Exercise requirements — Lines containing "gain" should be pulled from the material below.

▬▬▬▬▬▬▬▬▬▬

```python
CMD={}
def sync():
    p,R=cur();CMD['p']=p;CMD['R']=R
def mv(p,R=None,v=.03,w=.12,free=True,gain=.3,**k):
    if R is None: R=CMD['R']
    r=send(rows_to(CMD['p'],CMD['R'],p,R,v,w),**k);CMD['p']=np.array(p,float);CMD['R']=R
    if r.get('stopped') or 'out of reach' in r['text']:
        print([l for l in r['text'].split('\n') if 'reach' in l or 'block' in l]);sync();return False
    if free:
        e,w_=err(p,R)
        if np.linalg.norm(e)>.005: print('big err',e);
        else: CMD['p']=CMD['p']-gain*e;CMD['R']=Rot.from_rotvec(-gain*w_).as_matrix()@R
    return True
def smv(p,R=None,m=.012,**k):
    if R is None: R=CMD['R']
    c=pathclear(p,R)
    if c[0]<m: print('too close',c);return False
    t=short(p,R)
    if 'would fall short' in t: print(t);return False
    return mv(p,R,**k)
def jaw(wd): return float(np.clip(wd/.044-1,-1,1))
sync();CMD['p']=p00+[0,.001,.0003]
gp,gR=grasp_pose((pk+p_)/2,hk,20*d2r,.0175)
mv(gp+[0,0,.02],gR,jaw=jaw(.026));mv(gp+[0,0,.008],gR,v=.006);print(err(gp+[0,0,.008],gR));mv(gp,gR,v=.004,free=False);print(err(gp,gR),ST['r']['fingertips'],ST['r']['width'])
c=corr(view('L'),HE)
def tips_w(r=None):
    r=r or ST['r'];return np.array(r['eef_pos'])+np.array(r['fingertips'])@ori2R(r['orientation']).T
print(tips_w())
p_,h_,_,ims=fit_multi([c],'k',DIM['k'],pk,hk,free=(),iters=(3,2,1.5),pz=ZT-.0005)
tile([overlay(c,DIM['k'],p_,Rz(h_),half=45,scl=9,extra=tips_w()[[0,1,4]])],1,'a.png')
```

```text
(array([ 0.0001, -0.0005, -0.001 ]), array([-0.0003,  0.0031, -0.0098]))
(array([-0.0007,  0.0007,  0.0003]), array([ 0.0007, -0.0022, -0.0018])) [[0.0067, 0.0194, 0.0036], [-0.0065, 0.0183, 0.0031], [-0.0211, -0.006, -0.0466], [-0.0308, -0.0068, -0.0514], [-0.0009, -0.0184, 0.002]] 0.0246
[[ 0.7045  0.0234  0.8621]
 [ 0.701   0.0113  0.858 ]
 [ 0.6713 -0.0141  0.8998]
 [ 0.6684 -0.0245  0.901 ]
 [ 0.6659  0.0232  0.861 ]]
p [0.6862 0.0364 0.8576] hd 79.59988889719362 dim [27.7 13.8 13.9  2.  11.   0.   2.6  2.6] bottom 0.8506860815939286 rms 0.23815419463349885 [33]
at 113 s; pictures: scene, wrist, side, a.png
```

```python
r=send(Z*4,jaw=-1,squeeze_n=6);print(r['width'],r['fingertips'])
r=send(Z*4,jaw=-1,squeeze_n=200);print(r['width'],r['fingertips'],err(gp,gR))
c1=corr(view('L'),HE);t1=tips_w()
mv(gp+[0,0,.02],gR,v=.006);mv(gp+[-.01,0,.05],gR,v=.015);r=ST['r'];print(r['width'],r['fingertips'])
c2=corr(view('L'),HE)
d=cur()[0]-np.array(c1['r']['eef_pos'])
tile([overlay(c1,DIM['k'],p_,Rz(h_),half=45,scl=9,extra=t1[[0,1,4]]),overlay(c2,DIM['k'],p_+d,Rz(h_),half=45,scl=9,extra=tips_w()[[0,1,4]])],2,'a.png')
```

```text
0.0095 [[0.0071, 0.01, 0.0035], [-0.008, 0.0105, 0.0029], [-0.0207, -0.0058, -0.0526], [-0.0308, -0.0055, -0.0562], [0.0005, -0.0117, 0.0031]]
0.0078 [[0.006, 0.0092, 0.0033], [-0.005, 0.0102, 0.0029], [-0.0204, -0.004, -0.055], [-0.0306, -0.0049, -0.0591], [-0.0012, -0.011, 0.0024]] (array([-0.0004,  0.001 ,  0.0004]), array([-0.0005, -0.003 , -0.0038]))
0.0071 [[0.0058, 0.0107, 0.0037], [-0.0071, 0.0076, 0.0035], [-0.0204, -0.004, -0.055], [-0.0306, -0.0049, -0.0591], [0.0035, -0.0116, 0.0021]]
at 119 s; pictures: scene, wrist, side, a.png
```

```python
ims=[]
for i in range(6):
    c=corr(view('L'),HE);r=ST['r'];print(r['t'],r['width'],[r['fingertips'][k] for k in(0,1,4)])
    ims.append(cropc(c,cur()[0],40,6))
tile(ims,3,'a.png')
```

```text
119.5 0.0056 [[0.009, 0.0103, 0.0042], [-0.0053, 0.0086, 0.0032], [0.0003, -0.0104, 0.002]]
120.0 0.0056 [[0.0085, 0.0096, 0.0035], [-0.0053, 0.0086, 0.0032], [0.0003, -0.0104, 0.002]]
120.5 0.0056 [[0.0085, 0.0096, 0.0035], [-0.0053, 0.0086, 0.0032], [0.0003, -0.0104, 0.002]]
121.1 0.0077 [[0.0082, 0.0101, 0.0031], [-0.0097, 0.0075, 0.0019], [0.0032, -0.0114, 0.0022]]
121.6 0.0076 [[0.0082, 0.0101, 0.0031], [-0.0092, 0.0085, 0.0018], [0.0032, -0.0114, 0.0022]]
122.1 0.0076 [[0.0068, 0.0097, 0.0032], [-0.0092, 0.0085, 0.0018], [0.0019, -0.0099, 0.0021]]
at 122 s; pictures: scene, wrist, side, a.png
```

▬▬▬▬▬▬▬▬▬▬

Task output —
def mv(p,R=None,v=.03,w=.12,free=True,gain=.3,**k):
        else: CMD['p']=CMD['p']-gain*e;CMD['R']=Rot.from_rotvec(-gain*w_).as_matrix()@R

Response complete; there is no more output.